Esse desfecho expõe uma pergunta que qualquer candidato a franqueado deveria fazer antes de assinar: o que, de fato, foi informado sobre o negócio antes da decisão de investir? No franchising, o contrato estabelece as obrigações que regerão a parceria, mas é a COF (Circular de Oferta de Franquia) que sustenta a decisão de ingresso no negócio.
É por meio dela que o candidato deve conhecer, antes de investir, não apenas o potencial da marca, mas também os custos, as limitações, as responsabilidades e os riscos que acompanharão a operação.
Por isso, reduzir a COF a uma apresentação comercial acrescida de algumas cláusulas jurídicas é um erro. A Circular de Oferta de Franquia é, essencialmente, um documento pré-contratual de transparência. Sua função não é convencer o candidato a qualquer custo, mas permitir que ele tome uma decisão informada. Uma COF que omite dificuldades, simplifica obrigações ou não acompanha a realidade atual da rede pode até facilitar a venda de uma unidade no curto prazo, porém tende a gerar conflito quando a operação começa a exigir mais das partes.
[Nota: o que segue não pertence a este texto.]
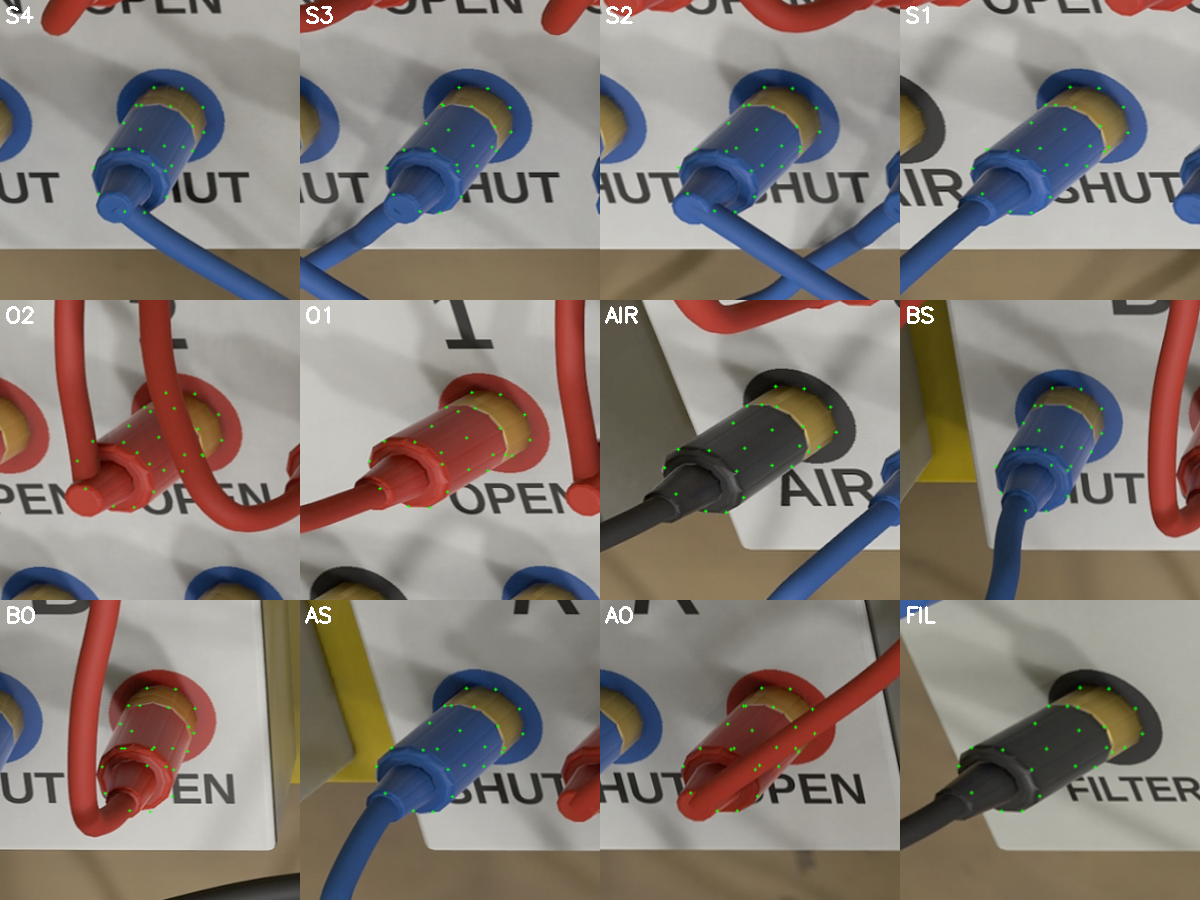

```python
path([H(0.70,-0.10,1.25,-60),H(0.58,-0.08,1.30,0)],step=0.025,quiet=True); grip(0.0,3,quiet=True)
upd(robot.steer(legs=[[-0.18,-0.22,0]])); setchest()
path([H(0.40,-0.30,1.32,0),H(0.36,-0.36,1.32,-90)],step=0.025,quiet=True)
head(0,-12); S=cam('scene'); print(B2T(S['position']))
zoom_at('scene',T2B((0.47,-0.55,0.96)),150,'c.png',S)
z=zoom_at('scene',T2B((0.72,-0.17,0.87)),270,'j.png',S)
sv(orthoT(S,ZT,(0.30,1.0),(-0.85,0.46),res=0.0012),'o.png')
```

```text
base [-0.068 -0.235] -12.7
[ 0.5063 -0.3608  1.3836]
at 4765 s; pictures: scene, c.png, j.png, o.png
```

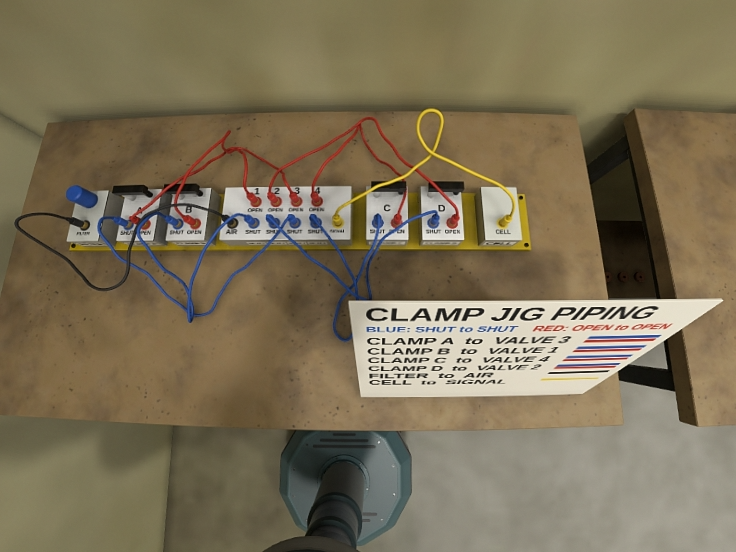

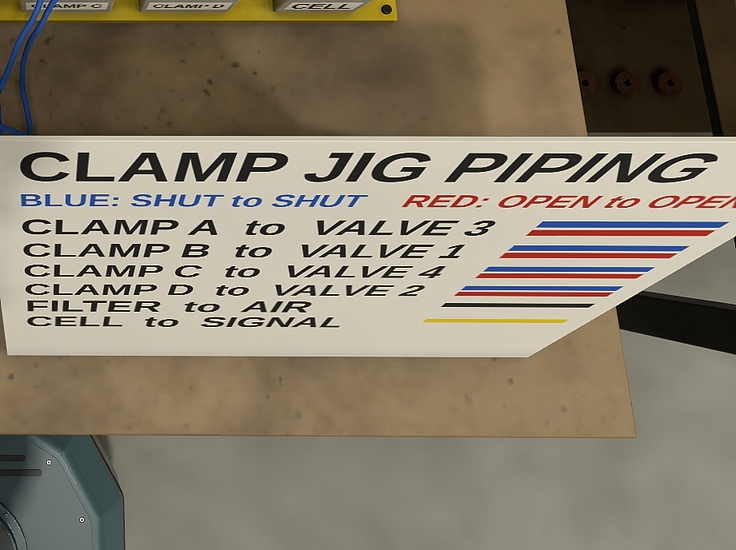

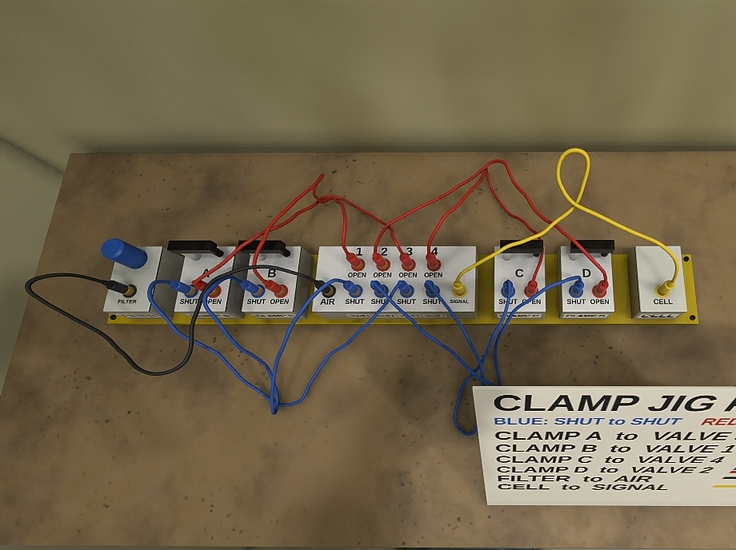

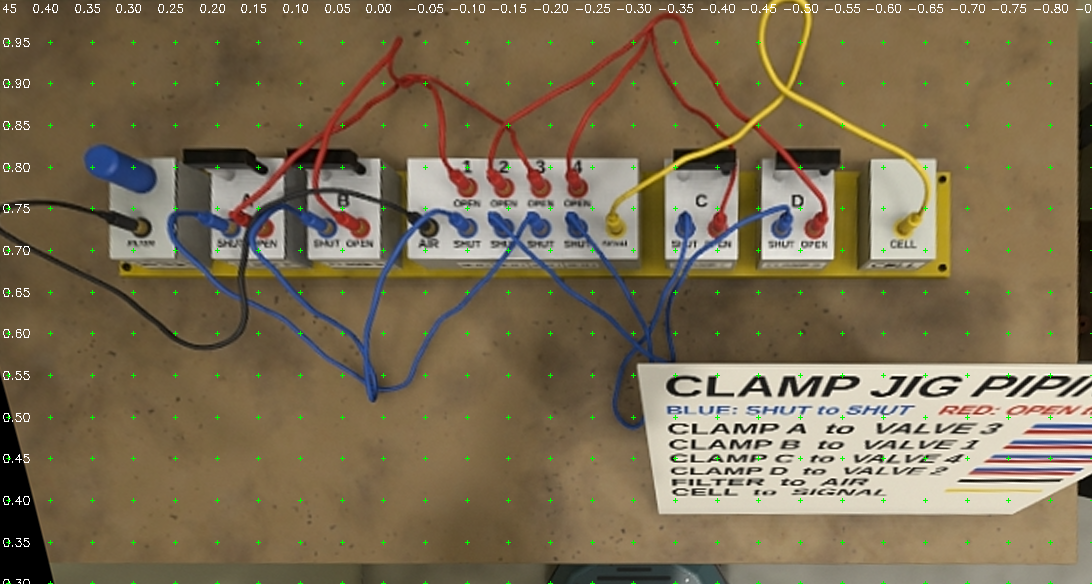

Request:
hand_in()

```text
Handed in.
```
A Goakira atua na estruturação e revisão da Circular de Oferta de Franquia a partir da realidade de cada rede. O trabalho não se limita à conferência dos requisitos da Lei de Franquias: envolve mapear o modelo de negócio, validar investimentos e taxas, compreender o suporte efetivamente oferecido e confrontar COF, pré-contrato, contrato, anexos e práticas comerciais. Essa visão integrada reduz o risco de o jurídico registrar uma regra, o comercial apresentar outra e a operação entregar uma terceira, além de permitir a criação de um procedimento de atualização da COF sempre que houver mudança relevante no negócio.

A importância da COF
A Lei nº 13.966/2019 – Lei de Franquia, que regula a abertura de franquia no Brasil, estabelece um conteúdo mínimo extenso. Entre outros pontos, a COF deve apresentar o histórico do negócio, a qualificação da franqueadora e das empresas a ela ligadas, os balanços dos dois últimos exercícios, as ações judiciais relevantes, o perfil esperado do franqueado, o investimento inicial, as taxas periódicas, a relação de franqueados e ex-franqueados e a situação da marca perante o INPI.
Também devem ser esclarecidas as regras de território, fornecedores obrigatórios, suporte, treinamento, transferência, sucessão, penalidades, cotas mínimas de compra, fundo de propaganda, não concorrência e renovação. O contrato-padrão e, se houver, o pré-contrato precisam acompanhar a COF em texto completo, inclusive com seus anexos.
O ponto mais importante, no entanto, não é apenas verificar se todos esses temas foram mencionados. É preciso avaliar se as informações são úteis, atuais e compatíveis entre si. Dizer que a rede oferece “suporte contínuo”, por exemplo, pouco esclarece se o documento não indica como esse suporte funciona, quais áreas abrange e em que condições será prestado. Da mesma forma, apresentar apenas um valor global de investimento pode ocultar despesas relevantes com obra, estoque, equipamentos, licenças ou capital de giro.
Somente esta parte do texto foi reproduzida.